Jeyaretnam has also been bankrupted, imprisoned and treated shamelessly by a compliant judiciary playing out exquisite symbolic parodies of due process at Lee’s behest. One thinks, for example, of key public moments when he would appear before a fellow Tamil or the only Anglican on the Supreme Court for some further humiliation. Repeatedly tried for defamation of Lee and other People’s Action Party leaders, his show trials meant that he was himself systematically defamed.

(On a personal note, it saddened me that from the early 1980s many of his pastors and co-religionists abandoned him or decried him as a sinful and nominal believer.)

Lydgate’s book catalogues Jeyaretnam’s triumphs, the quiet decent ones in the service of a poor or wronged client and the noisy surprising ones such as his entry to parliament via the Anson by-election of 1981. Inevitably the reader must also contemplate the many injustices done to him from which he rarely escaped unscathed. The one, famous vindication came with his 1988 appeal to the Privy Council, which elicited a 22-page verdict damning in its indictment of various Singapore judges:

The appellant and his co-accused ... have suffered a grievous injustice. They have been fined, imprisoned and publicly disgraced for offences for which they are not guilty. The appellant, in addition, has been deprived of his seat in Parliament and disqualified for a year from practising his profession.
Unfortunately, their Lordships’ call for redress fell on deaf ears.

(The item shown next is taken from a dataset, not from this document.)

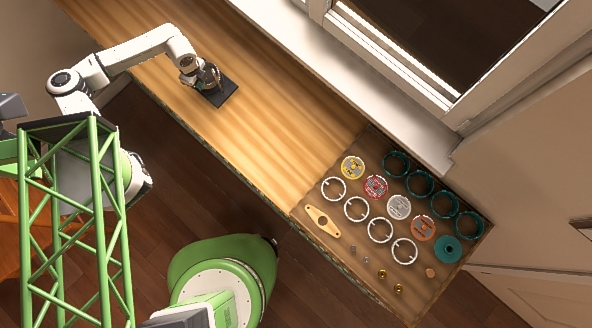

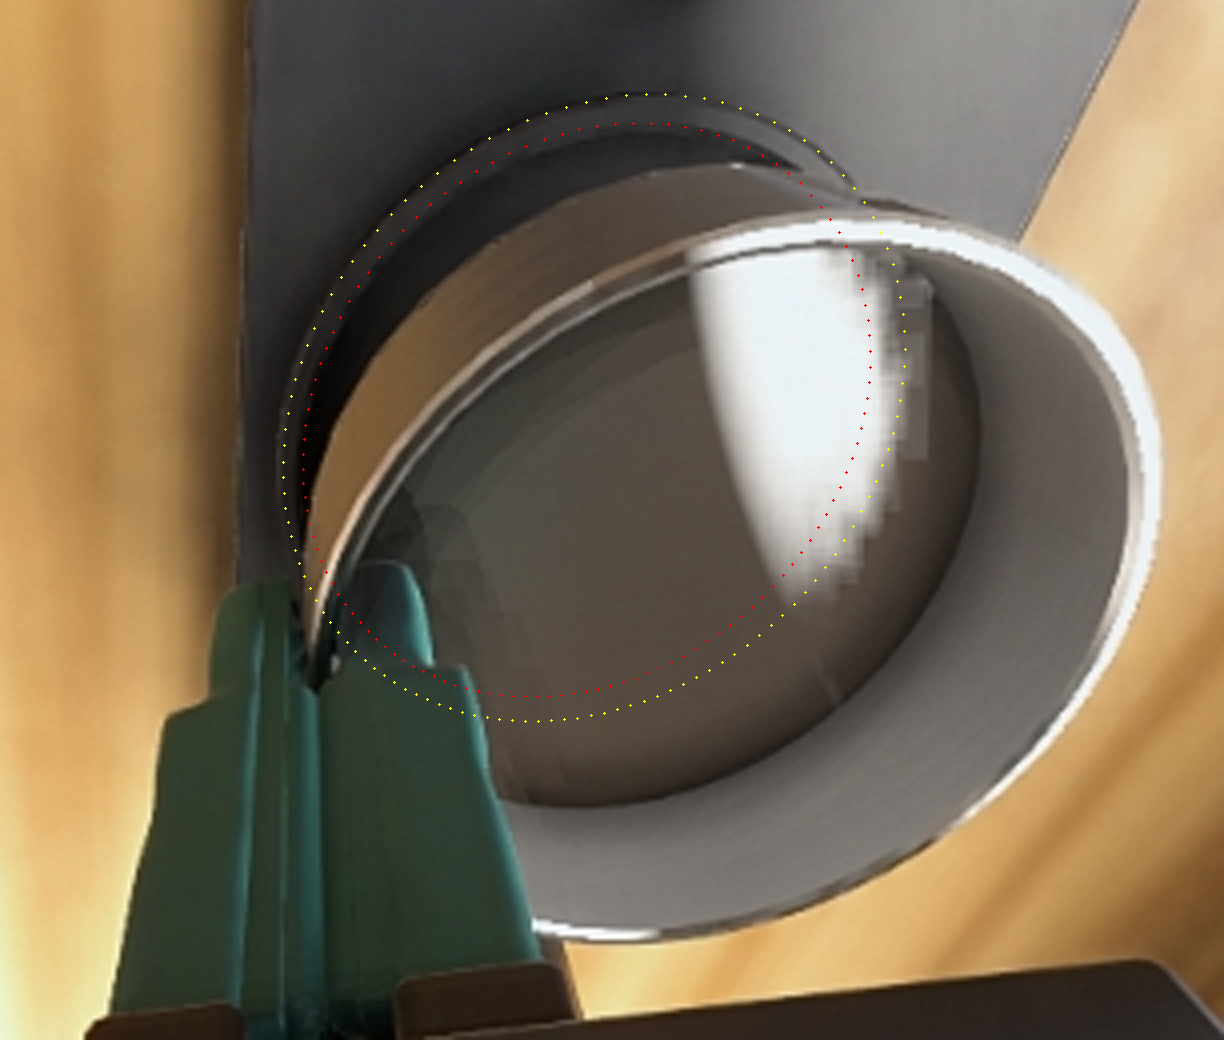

The figure that this book portrays has a palpable authenticity—virtues, warts and all. He is no straightforward hero or martyr. But like other Singaporean political figures who started out as—or eventually felt obliged to become—opponents of Lee’s ruthless and idiosyncratic social engineering, JBJ has an integrity that cannot be denied. His belief in the rule of law is unshakeable, an astonishing thing given the treatment he has received from its Singapore version.

Jeyaretnam may not be in the same league as some of Lee’s earlier adversaries, men like Lim Chin Siong or Chia Thye Poh. Perhaps he has been too much an individualist, too often hoist on his own petard, to be a team player or policy strategist. Nor has he been as foully and falsely besmirched as his younger colleague, Dr Chee Soon Juan.

But his story, told with thoroughness in Lydgate’s book, is eloquent testimony to his Jesus-inspired conviction: ‘That no force outside can destroy a person. That the human spirit is indomitable.’ Against all the odds, this dissident has refused to be crushed by Lee Kuan Yew’s designer future—brilliant, pervasive, neat, racist, astringent, robotic, grandiose, fearful, sterile, banal, and ultimately unsustainable. Lee only gets away with blue murder because his island republic is so small that it can dance in and out of reckoning and because he builds domestically and internationally on others’ interests and benefits sufficiently to gain privilege for his own agenda. And up against a seasoned gamesman, only a fiercely independent person would pursue valour above discretion.

For Jeyaretnam’s and Singapore’s sake, I trust you will take heart that the book’s title overstates the case. But why not read it, and make up your own mind?

Lee’s Law: How Singapore Crushes Dissent, Chris Lydgate. Scribe Publications, 2003.
 isbn 090 801 189X, rrp $33

James Minchin is Vicar of Christ Church, St Kilda. He served in the Anglican Diocese of Singapore 1968–1971, and returns there regularly. He is the author of No Man is an Island: A Study of Singapore’s Lee Kuan Yew, Allen & Unwin, 1986.